Nomadic Senegalese Villages were also presented. The 1931 exhibition in Paris was so successful that 34 million people attended it in six months, while a smaller counter-exhibition entitled The Truth on the Colonies, organized by the Communist Party, attracted very few visitors. The 1900 World’s Fair presented the famous diorama living in Madagascar, while the Colonial Exhibitions in Marseilles (19) and in Paris (19) also displayed humans in cages, often nude or semi-nude. Visited by 28 million people, the 1889 World’s Fair displayed 400 indigenous people as the major attraction. Hagenbeck would also employ agents to take part in his ethnological exhibits, with the aim of exposing his audience to various different subsistence modes and lifestyles.Ī young Filipino girl is pictured sitting on a wooden bench in an enclosure in Coney Island, New York in another horrifying 1906 ‘exhibit’.īoth the 1878 and the 1889 Parisian World’s Fair presented a Black Village (village nègre). Other ethnological expositions included Egyptian and Bedouin mock settlements. In 1880, Hagenbeck dispatched an agent to Labrador to secure a number of Esquimaux (Eskimo / Inuit) from the Moravian mission of Hebron these Inuit were exhibited in his Hamburg Tierpark.

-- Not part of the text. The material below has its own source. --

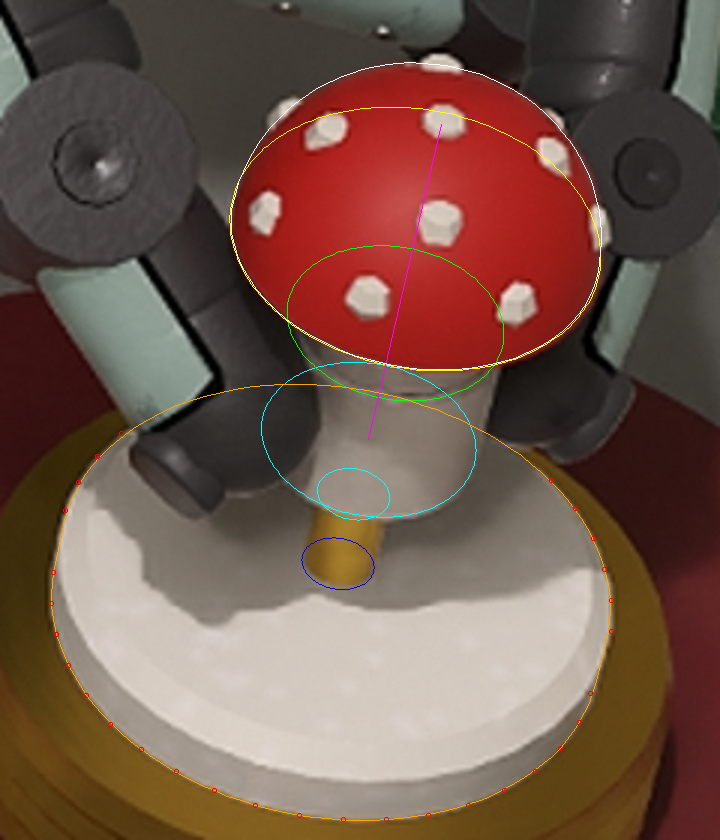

The Nubian exhibit was very successful in Europe and toured Paris, London, and Berlin. In 1876, he sent a collaborator to the Egyptian Sudan to bring back some wild beasts and Nubians. Carl Hagenbeck, a merchant in wild animals and future entrepreneur of many zoos in Europe, decided in 1874 to exhibit Samoan and Sami people as “purely natural” populations.

zoo island story

Human zoos could be found in Paris, Hamburg, Antwerp, Barcelona, London, Milan, and New York City. To feed the frenzy, thousands of indigenous individuals from Africa, Asia, and the Americas were brought to the United States and Europe, often under dubious circumstances, to be put on display in a quasi-captive life in “human zoos.” In the late 19th and early 20th centuries, the Western world was desperate to see the “savage,” “primitive” people described by explorers and adventurers scouting out new lands for colonial exploitation. The horrifying images, some of which were taken as recently as 1958, show how black and Asian people were cruelly treated as exhibits that attracted millions of tourists. These shocking rare photographs show how so-called ‘ human zoos‘ around the world kept ‘primitive natives’ in enclosures so Westerners could gawp and jeer at them. Filipinos are pictured in loincloths sitting in a circle together at Coney Island in New York in the early 20th century while crowds of Americans watch on from behind barriers.